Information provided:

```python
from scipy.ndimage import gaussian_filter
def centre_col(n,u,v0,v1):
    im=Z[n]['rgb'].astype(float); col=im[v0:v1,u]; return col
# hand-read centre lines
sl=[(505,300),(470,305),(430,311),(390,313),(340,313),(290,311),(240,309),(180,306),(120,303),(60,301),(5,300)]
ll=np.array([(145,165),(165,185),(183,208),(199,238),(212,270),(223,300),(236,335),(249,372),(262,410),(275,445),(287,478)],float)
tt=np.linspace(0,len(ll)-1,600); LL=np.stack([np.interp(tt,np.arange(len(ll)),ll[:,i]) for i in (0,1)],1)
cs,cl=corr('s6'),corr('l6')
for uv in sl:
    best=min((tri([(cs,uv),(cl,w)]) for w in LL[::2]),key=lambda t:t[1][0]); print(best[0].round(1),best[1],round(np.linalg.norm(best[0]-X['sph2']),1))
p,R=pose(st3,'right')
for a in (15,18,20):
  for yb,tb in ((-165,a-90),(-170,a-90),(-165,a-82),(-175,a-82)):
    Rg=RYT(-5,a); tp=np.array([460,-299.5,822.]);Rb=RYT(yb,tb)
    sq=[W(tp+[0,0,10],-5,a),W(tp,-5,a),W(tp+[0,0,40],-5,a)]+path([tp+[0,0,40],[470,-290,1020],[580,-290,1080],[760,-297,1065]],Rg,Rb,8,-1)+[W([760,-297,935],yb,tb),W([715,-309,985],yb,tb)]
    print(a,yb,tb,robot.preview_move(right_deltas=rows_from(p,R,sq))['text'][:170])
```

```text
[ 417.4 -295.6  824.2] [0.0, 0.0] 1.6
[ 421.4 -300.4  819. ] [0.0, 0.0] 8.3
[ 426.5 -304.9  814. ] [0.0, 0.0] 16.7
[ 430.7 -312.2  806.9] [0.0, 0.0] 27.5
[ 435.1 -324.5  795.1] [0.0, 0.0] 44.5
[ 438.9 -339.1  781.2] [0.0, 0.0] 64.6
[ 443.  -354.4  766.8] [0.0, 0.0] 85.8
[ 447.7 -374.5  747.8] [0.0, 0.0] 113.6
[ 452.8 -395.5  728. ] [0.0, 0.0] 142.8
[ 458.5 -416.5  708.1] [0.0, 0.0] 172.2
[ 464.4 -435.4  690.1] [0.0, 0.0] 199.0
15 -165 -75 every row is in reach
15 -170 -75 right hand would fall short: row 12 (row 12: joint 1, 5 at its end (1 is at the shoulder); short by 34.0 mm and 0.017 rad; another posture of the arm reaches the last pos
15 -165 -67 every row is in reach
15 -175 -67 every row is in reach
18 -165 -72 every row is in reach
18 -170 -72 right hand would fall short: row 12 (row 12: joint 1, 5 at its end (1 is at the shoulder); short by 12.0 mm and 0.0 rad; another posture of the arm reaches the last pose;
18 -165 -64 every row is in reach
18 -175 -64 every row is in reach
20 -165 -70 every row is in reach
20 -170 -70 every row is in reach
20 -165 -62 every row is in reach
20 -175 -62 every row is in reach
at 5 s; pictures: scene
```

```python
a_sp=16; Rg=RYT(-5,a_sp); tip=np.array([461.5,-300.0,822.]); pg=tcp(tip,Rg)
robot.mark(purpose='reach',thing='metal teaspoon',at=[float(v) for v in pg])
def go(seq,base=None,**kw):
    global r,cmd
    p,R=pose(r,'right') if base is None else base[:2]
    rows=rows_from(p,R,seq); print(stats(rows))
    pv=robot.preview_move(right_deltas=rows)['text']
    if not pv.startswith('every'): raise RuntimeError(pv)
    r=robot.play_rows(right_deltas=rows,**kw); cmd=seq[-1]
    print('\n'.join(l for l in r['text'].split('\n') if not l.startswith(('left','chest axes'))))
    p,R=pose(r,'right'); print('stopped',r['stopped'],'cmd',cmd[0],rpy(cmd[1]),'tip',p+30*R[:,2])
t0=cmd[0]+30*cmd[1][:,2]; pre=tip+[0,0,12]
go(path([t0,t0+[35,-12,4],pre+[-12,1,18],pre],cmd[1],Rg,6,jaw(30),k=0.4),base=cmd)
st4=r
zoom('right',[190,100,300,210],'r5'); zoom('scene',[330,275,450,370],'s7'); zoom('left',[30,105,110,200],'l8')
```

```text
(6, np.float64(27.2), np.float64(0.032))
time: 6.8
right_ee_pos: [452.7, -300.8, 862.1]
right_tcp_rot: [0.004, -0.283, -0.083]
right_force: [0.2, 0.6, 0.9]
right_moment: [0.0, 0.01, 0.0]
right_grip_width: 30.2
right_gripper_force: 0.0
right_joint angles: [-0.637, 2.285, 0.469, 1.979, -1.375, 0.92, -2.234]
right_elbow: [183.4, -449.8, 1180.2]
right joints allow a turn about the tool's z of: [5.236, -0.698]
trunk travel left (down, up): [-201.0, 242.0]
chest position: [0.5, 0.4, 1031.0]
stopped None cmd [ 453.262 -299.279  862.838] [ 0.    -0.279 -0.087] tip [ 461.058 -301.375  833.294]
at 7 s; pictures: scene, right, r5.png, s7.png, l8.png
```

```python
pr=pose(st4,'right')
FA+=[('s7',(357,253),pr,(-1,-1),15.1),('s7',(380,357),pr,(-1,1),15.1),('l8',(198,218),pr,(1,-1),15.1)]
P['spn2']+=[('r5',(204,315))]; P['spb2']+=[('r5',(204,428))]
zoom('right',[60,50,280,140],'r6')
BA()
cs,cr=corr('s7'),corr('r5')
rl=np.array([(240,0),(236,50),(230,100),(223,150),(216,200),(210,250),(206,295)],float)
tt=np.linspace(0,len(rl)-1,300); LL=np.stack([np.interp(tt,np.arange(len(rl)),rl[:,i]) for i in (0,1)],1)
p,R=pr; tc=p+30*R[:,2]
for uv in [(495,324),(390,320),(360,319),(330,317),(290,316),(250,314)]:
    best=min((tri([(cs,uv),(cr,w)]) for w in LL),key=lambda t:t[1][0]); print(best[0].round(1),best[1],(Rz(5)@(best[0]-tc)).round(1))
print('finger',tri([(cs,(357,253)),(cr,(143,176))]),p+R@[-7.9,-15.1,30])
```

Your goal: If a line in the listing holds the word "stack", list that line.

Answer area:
tt=np.linspace(0,len(ll)-1,600); LL=np.stack([np.interp(tt,np.arange(len(ll)),ll[:,i]) for i in (0,1)],1)
tt=np.linspace(0,len(rl)-1,300); LL=np.stack([np.interp(tt,np.arange(len(rl)),rl[:,i]) for i in (0,1)],1)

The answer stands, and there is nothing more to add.